Troubled times inevitably provoke a soundtrack and bubbling under the economic ruin was the underground alternative music scene, a disparate collection of tribes who embraced aggressive new genres from grunge to techno.
Promoter Ken West decided the tribes needed to be united, to be turned on to each other’s musical passions, and in the midst of the economic gloom created the Big Day Out.
With his business partner Vivian Lees, the pair would fashion a unique alternative experience which not only changed the festival business in Australia but help to create superstars out of music’s fringe-dwellers and misfits.
To celebrate the 30th anniversary of the Big Day Out’s inaugural event at the old Sydney Showground on January 25, 1992, West shared a clutch of chapters of his work-in-progress book, tentatively titled Controlled Kaos online.
Hundreds of music industry insiders have been poring over the chapters he launched on his Kenfest website; some to see if they’re named, most to revel in West’s “ramblings” about the inner workings and behind-the-scenes dramas of the historic event which ended in 2014.
Like the time pop star Kylie Minogue – definitely not a Big Day Out kind of act in 1996 – joined the tour to perform Where The Wild Roses Are with Nick Cave; it remains one of the most celebrated moments in the event’s history, signifying the festival’s emergence into the mainstream of the Australian cultural landscape.
“The funny thing with Kylie on the road was that for us it was no big deal.
“She was a pretty suburban girl from Melbourne, had gone out with friends Mark Gerber then Michael Hutchence, and seemed to like the dark side. Nick, on the other hand, actually was the dark side..,” West writes.
“She only performed on four shows and only sang one song but to the global media, it was a huge deal.
“Nick and Kylie had a top ten hit with Where The Wild Roses Grow.”
The debut Big Day Out in 1992 was a Sydney-only affair; the festival became a national travelling circus in 1993.
West and Lees booked Nirvana as one of the headliners, alongside the Violent Femmes, before their breakthrough album Nevermind blew up around the world and when the band arrived in Australia, they were surfing a tsunami of global success and frontman Kurt Cobain was suffering from heroin withdrawal.

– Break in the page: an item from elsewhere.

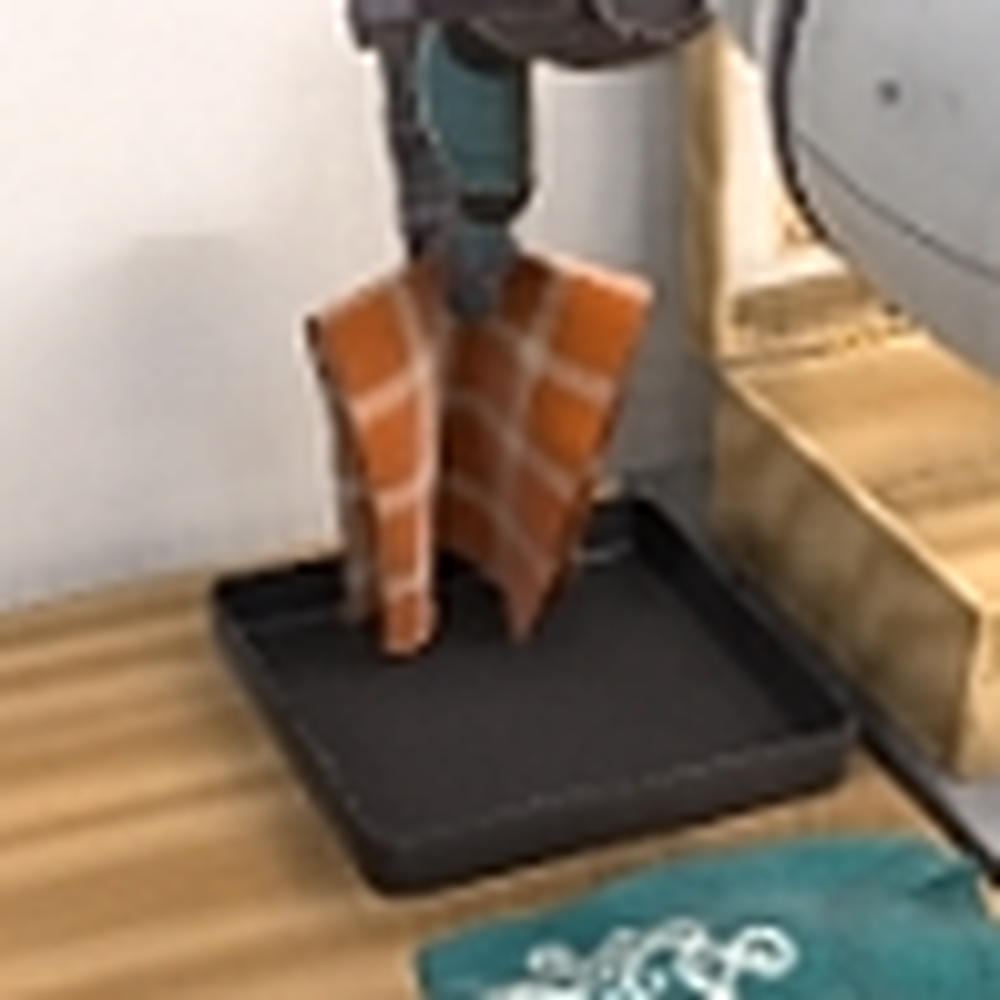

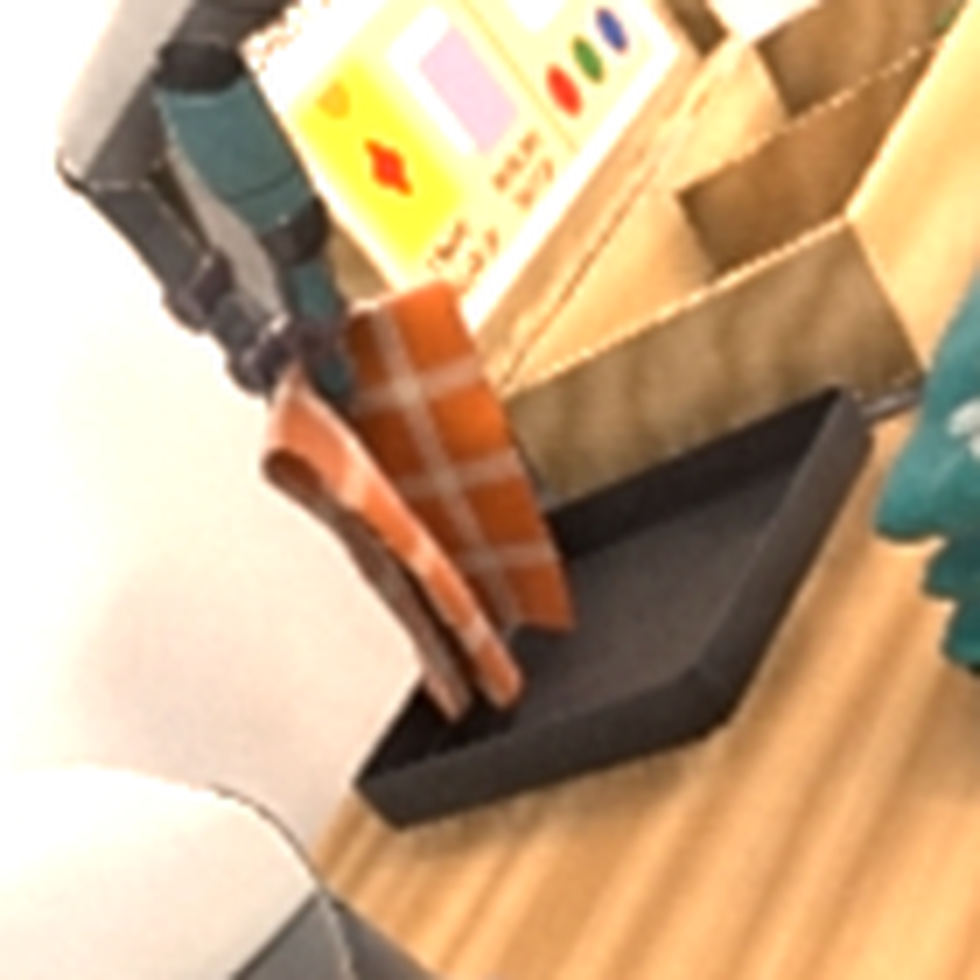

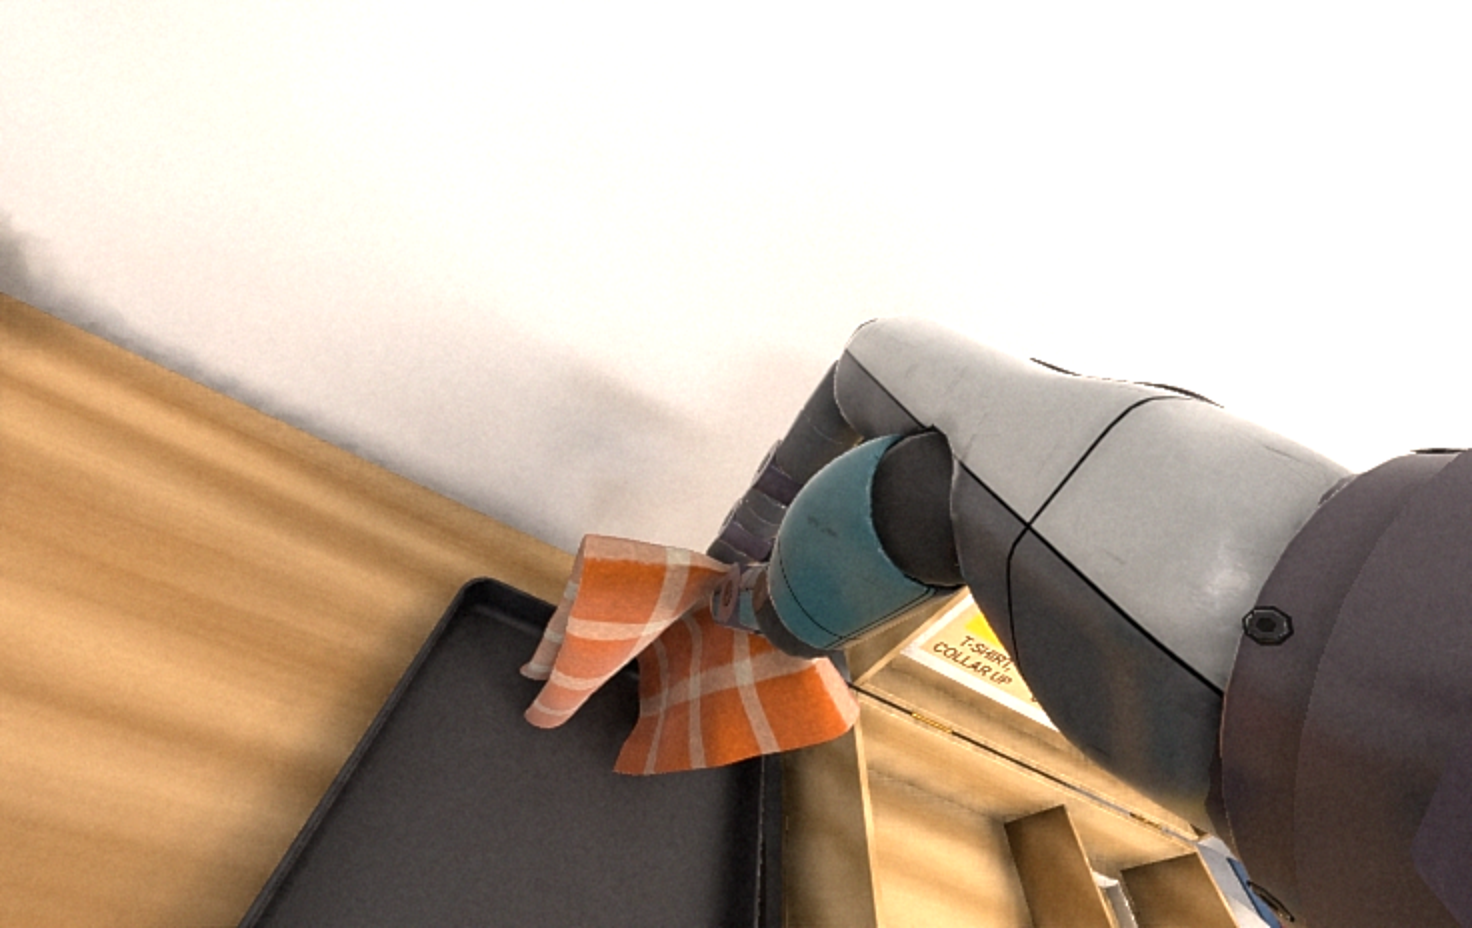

“He also had a bad stomach ulcer thanks to taking Ritalin without water as a kid. He was going nuts from his stomach pains and drug withdrawals. In short, he wanted to go
home,” West shares.
His Big Day Out partner Lees gave the rock star “extra-large aspirins”, promising him they were “super painkillers” and Cobain was able to go on with the show.
“As Viv said to me, ‘this guy is really fragile, he just needs to know that we all care about him,’” West writes.
West gives a unique insight into just how big that first 1992 was, even though it only hosted 9700 fans who each paid $42 for their ticket.
“Soon after selling out I also got a call from the office of then Prime Minister Paul Keating to
purchase three tickets for his kids. When I offered to just send some, my offer was politely rejected as free tickets can be considered corruption,” West shares.
“We then arranged tickets to be purchased from the Canberra outlet. Simpler times.”
West plans to release Controlled Kaos in early 2023 to coincide with a Big Day Out art exhibition.